Introduction

Gallium nitride (GaN) possesses exceptional properties such as a wide bandgap, high electron drift velocity, low dielectric constant, and excellent thermal conductivity. These attributes make it highly suitable for applications in power electronics, microwave communication, photovoltaic inverters, and lighting1,2,3. Historically, GaN-based devices primarily relied on GaN thin films grown heteroepitaxially on sapphire substrates. However, the substantial crystallographic and thermal mismatches between the film and substrate significantly increased defect density, thereby degrading device performance4,5,6. In recent years, advancements in the growth and processing technology of bulk single crystal GaN have progressed rapidly7. The widely used GaN crystal features a non-centrosymmetric hexagonal (wurtzite) structure, which promotes stable properties and facilitates easy growth. By introducing impurities into GaN (doping), its electrical and optical properties can be optimized for various applications. Among the different doping methods, Silicon (Si) doping results in N-type GaN, significantly enhancing its electrical properties, making it highly suitable for high-power and high-frequency optoelectronic devices, is the most widely utilized8.

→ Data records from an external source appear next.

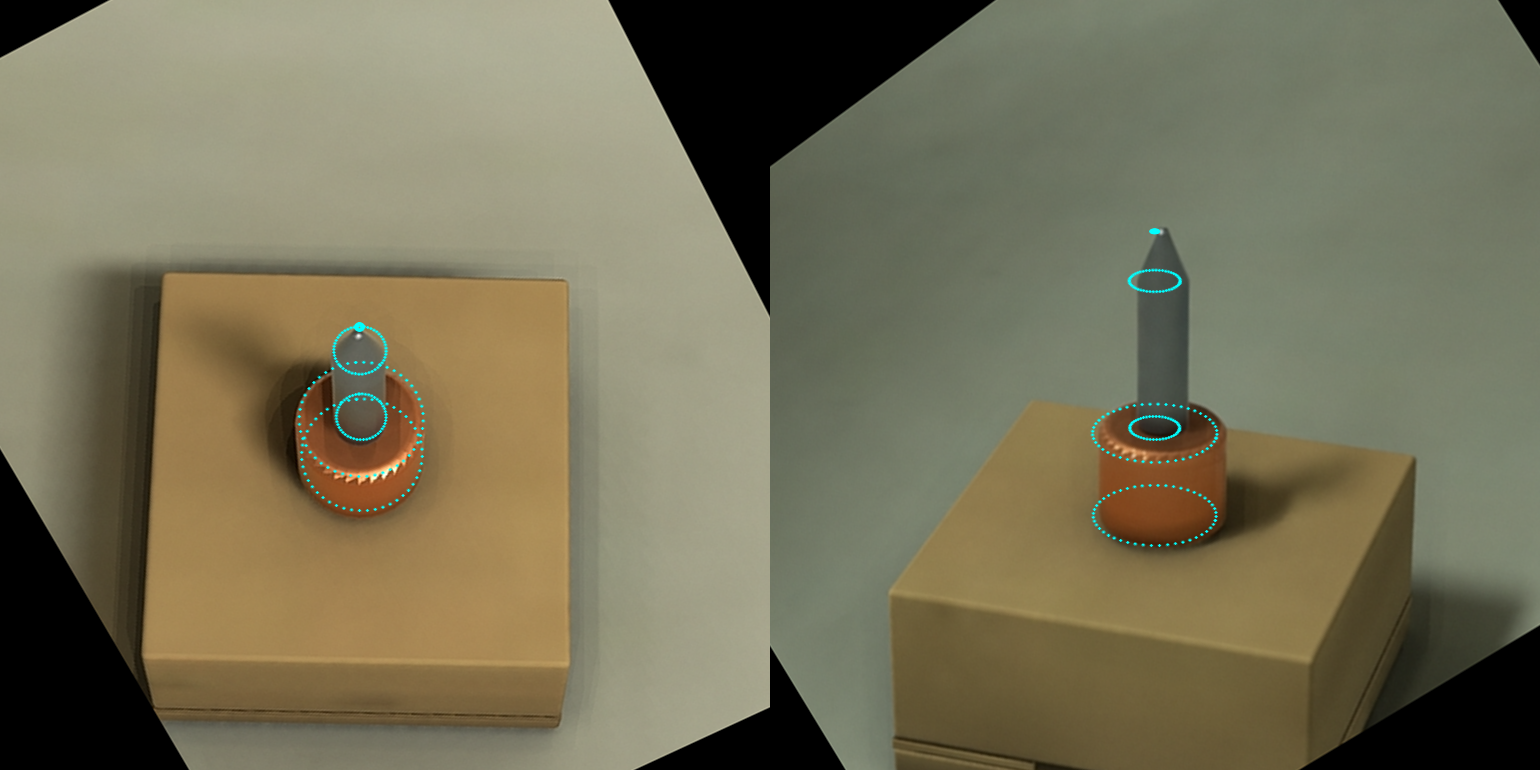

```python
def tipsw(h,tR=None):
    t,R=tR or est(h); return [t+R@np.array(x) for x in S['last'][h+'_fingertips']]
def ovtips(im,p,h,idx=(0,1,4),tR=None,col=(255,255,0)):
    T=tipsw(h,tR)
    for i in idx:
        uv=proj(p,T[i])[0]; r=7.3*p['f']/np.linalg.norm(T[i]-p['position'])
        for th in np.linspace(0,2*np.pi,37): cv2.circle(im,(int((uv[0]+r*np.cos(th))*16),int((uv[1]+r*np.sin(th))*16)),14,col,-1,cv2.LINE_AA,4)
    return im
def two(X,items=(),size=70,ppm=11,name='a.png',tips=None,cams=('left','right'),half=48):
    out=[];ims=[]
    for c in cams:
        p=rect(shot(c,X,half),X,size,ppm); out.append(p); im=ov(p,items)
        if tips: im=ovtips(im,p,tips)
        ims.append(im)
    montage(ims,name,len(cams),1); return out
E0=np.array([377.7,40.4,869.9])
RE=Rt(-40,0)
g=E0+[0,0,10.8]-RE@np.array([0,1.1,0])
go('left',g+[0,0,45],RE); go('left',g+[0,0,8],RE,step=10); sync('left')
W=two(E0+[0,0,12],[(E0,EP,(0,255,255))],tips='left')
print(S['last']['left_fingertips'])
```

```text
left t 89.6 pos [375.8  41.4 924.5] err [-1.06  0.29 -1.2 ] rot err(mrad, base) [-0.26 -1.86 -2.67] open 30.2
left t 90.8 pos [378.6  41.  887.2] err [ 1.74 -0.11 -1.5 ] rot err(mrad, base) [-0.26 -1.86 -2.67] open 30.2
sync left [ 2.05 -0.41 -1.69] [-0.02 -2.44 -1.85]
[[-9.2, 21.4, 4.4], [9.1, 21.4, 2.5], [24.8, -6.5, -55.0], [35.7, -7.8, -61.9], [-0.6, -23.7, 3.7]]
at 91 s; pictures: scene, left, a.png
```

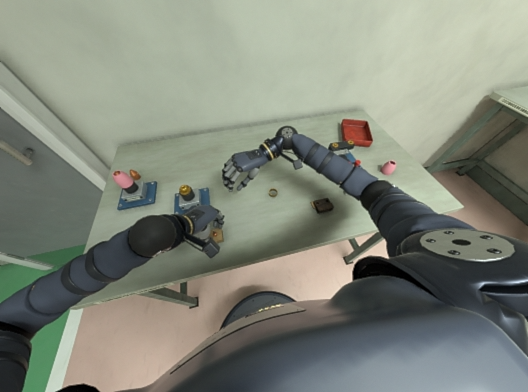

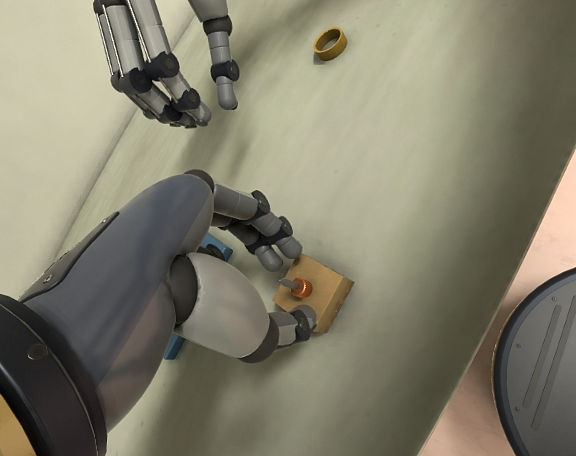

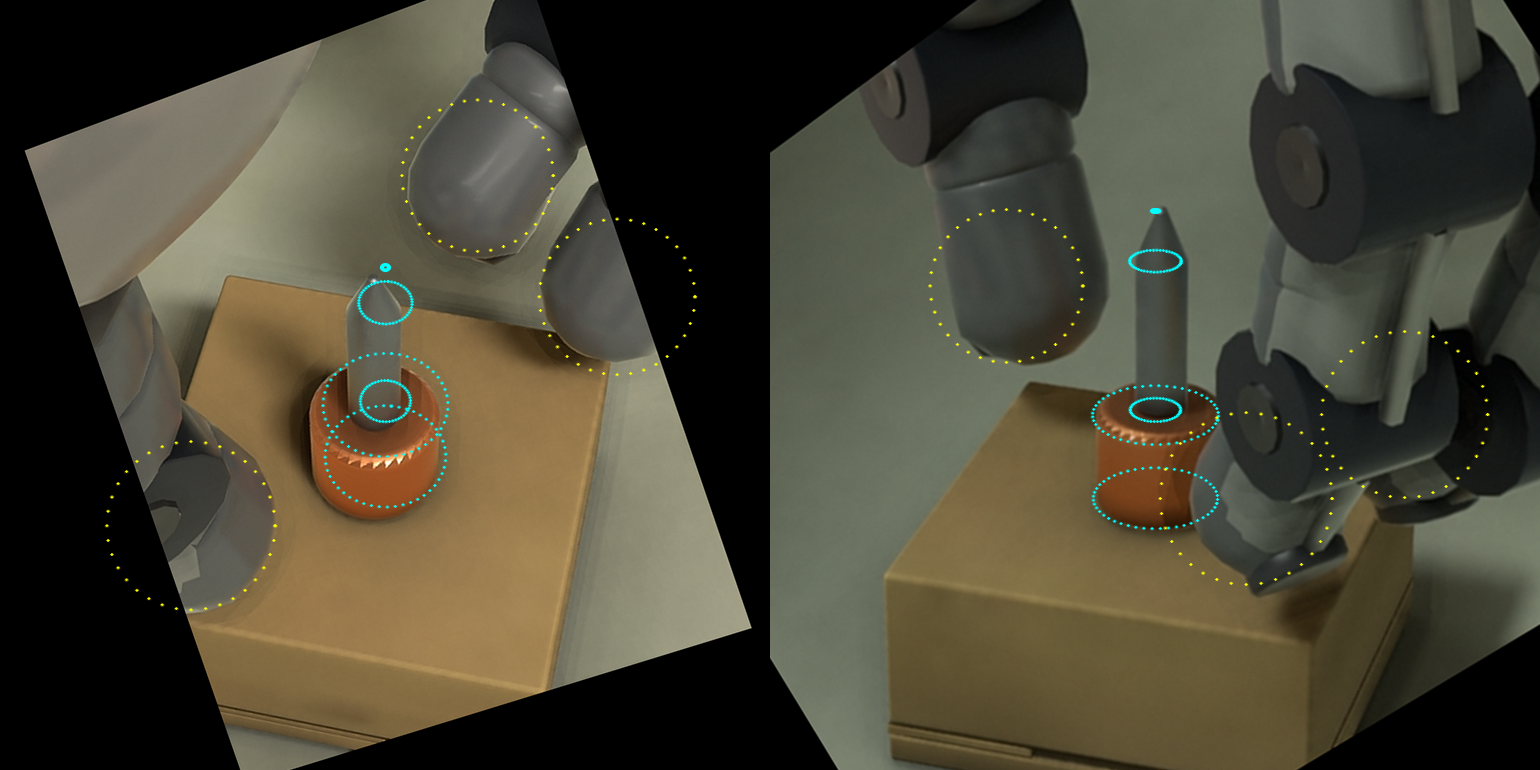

Applicable operating temperatures for GaN materials range from room temperature to 600 \(^{\circ }\)C and can be even higher in specific applications, albeit with the risk of oxidation9,10. In GaN-based optoelectronic devices, such as laser diodes and optical filters, the junction temperature of a GaN-based laser diode can exceed 100 \(^{\circ }\)C, the refractive index varies with temperature, a phenomenon known as the thermo-optic effect, which influences the optimal waveguide design of laser diodes and the spectral response of photodetectors11,12. To optimize the design of optoelectronic devices, it is essential to understand the optical properties of GaN materials at their application temperatures.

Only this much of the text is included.